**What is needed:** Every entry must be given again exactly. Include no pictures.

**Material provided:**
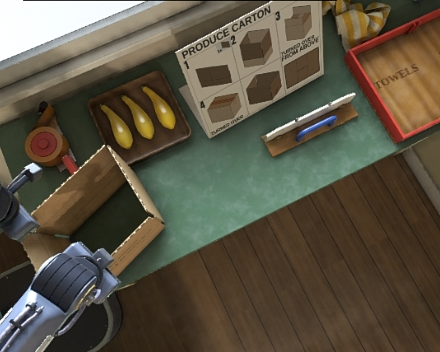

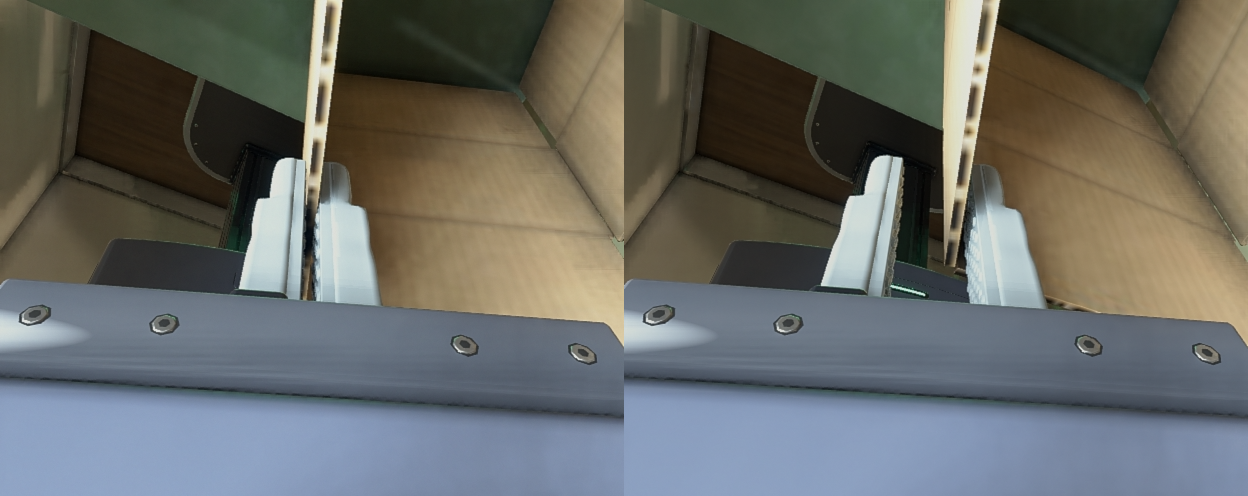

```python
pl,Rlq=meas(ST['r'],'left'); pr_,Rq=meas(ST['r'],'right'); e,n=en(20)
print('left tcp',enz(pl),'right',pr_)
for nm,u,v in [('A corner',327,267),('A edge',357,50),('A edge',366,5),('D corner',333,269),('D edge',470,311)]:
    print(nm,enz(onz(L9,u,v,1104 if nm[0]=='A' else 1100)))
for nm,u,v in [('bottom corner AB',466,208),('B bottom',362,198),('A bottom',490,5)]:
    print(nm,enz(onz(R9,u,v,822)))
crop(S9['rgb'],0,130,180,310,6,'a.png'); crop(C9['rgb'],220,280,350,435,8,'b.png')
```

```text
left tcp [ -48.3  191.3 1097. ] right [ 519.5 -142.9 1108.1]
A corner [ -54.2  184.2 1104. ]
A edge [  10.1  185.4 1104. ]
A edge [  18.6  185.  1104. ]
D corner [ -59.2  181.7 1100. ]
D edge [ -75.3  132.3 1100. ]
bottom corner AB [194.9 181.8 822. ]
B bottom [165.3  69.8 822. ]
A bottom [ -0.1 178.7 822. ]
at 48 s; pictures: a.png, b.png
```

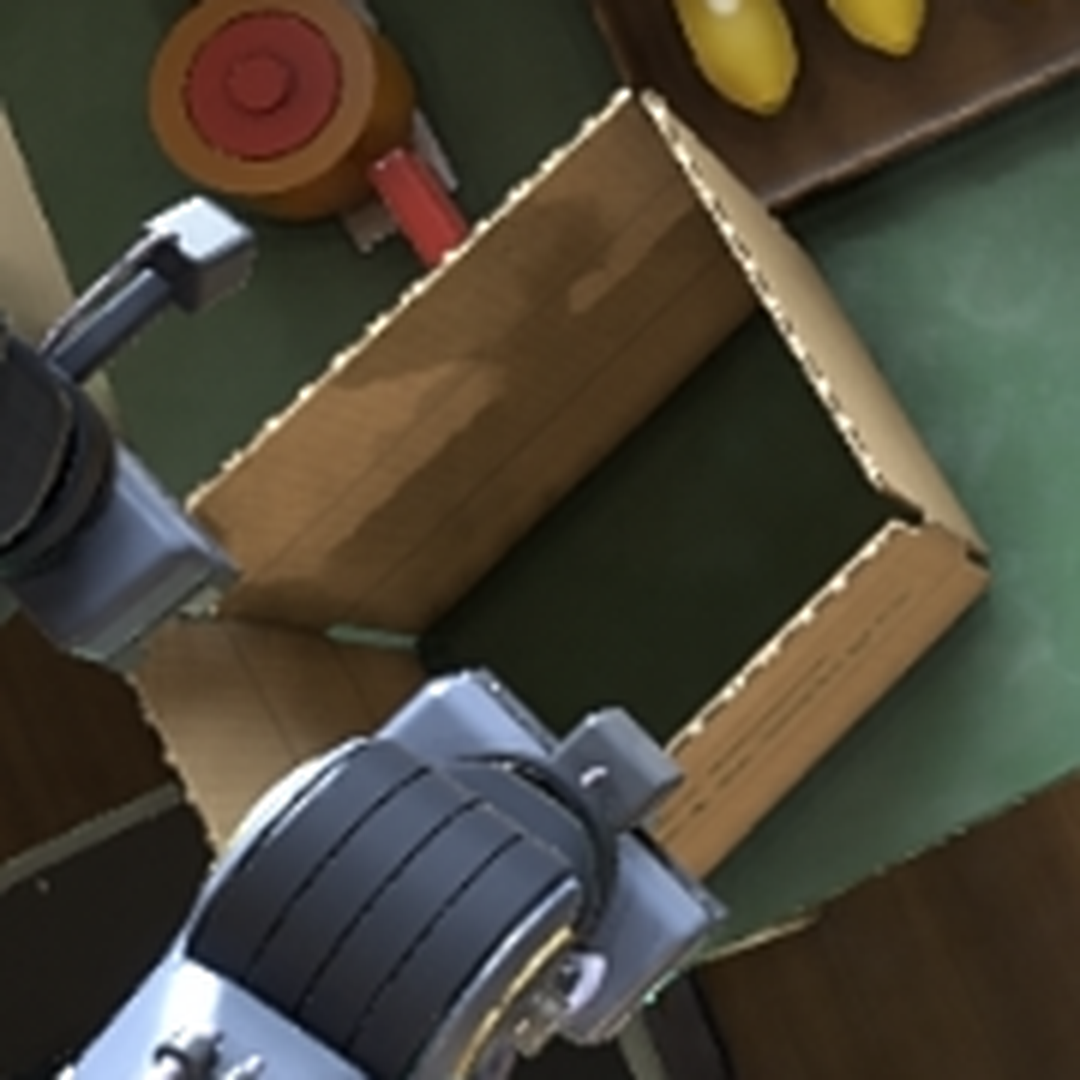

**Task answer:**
```python
pl,Rlq=meas(ST['r'],'left'); pr_,Rq=meas(ST['r'],'right'); e,n=en(20)
print('left tcp',enz(pl),'right',pr_)
for nm,u,v in [('A corner',327,267),('A edge',357,50),('A edge',366,5),('D corner',333,269),('D edge',470,311)]:
    print(nm,enz(onz(L9,u,v,1104 if nm[0]=='A' else 1100)))
for nm,u,v in [('bottom corner AB',466,208),('B bottom',362,198),('A bottom',490,5)]:
    print(nm,enz(onz(R9,u,v,822)))
crop(S9['rgb'],0,130,180,310,6,'a.png'); crop(C9['rgb'],220,280,350,435,8,'b.png')
```

```text
left tcp [ -48.3  191.3 1097. ] right [ 519.5 -142.9 1108.1]
A corner [ -54.2  184.2 1104. ]
A edge [  10.1  185.4 1104. ]
A edge [  18.6  185.  1104. ]
D corner [ -59.2  181.7 1100. ]
D edge [ -75.3  132.3 1100. ]
bottom corner AB [194.9 181.8 822. ]
B bottom [165.3  69.8 822. ]
A bottom [ -0.1 178.7 822. ]
at 48 s; pictures: a.png, b.png
```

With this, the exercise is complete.